A study by the National Center for State Courts concluded Louisiana’s district court judges had the 17th highest compensation in 2023 compared to their peers in other states. Salaries for most other positions in Louisiana often fall well below the national average. 

But Scott and individual members of the judiciary have pushed back on the study’s conclusions. They said it doesn’t account for the financial perks judges receive in other states or the high rate at which judges are asked to pay into their retirement accounts.

“We are tens of thousands of dollars behind,” Supreme Court Associate Justice John Michael Guidry said in testimony before the commission. 

Guidry and several other judges vehemently disagree with Weimer that judicial compensation needs to be curbed, so much so that the chief justice regularly gets outvoted by his colleagues when it comes to budgetary matters. 

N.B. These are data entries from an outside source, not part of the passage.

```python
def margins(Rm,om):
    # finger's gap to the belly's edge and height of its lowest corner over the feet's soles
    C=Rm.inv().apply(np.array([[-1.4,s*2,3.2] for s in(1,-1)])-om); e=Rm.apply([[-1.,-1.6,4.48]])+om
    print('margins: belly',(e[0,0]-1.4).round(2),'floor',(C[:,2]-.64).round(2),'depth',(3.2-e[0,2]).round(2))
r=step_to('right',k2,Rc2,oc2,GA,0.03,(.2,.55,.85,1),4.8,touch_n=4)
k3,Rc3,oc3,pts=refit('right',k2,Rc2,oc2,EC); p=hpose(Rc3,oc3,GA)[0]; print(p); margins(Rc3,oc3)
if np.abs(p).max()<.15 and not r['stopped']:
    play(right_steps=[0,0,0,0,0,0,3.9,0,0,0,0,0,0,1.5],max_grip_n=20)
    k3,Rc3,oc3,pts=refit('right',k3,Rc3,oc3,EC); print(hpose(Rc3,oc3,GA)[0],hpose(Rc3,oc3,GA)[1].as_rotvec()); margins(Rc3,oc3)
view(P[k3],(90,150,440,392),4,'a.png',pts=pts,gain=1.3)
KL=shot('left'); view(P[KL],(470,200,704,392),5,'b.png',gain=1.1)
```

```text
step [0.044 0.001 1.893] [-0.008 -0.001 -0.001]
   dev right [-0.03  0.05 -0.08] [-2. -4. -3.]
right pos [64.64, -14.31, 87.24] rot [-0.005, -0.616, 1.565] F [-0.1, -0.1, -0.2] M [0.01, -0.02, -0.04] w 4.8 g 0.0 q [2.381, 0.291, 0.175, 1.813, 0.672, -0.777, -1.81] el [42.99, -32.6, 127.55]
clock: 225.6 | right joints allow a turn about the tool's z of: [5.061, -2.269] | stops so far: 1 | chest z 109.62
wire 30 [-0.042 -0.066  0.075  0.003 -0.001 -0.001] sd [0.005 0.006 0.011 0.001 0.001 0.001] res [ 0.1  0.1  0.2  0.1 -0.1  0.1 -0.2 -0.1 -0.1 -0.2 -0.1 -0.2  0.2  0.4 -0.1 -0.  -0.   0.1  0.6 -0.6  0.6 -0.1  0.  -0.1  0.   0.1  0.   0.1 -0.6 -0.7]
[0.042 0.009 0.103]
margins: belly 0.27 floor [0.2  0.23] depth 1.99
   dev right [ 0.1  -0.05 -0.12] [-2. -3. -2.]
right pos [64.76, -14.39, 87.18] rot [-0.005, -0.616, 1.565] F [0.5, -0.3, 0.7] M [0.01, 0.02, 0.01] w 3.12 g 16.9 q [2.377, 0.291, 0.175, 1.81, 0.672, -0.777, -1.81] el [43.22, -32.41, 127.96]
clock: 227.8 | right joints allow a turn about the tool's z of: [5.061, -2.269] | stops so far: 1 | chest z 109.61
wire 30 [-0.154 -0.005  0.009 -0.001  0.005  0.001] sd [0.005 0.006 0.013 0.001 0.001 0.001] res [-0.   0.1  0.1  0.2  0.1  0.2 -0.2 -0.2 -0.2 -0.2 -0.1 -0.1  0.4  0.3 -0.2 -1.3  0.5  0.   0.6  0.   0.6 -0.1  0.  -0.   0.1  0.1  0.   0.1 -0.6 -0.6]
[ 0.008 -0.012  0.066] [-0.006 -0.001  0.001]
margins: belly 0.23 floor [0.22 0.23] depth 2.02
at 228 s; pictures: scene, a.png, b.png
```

This year, Weimer tried a different tactic to get his message across to the compensation commission. He worked with his own economist to counter Scott’s arguments and analysis, but the person didn’t come to the hearing to testify with Weimer. The chief justice withheld the economist’s name, saying he feared they might face retaliation from judges. 

Judicial compensation increases also affect far more than judges. A number of elected officials across the state, such as sheriffs and parish presidents, have their salaries tied to judiciary compensation in state law. When judges get a raise, many other public servants automatically see an increase in compensation as well, said former state Sen. Edwin Murray, D-New Orleans, who leads the commission.